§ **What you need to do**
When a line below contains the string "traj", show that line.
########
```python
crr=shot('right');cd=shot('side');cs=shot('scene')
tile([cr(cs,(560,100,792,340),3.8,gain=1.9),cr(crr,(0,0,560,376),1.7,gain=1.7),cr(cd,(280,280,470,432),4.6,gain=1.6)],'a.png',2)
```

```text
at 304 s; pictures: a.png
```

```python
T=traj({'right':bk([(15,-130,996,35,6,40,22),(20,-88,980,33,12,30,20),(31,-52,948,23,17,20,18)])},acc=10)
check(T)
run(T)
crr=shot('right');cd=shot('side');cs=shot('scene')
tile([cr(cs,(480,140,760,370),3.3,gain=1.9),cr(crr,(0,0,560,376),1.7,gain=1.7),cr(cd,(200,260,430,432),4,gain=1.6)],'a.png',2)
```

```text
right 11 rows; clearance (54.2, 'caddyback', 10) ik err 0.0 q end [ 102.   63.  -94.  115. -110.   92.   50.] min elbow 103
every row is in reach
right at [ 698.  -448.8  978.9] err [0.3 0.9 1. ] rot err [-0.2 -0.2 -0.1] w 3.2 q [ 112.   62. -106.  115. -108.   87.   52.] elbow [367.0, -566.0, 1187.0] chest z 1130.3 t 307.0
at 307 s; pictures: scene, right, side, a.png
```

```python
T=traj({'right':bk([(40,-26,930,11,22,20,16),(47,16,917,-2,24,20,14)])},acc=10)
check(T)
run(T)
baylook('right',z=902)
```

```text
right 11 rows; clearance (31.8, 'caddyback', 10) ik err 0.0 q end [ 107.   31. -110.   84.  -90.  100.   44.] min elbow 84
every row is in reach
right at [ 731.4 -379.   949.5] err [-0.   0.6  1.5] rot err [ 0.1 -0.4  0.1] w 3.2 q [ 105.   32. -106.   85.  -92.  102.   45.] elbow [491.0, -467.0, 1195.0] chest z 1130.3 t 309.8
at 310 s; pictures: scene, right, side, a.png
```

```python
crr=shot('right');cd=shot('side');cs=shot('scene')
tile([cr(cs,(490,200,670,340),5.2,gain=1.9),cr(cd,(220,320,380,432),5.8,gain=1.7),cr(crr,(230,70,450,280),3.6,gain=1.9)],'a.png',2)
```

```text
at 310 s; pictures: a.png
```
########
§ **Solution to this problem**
T=traj({'right':bk([(15,-130,996,35,6,40,22),(20,-88,980,33,12,30,20),(31,-52,948,23,17,20,18)])},acc=10)
T=traj({'right':bk([(40,-26,930,11,22,20,16),(47,16,917,-2,24,20,14)])},acc=10)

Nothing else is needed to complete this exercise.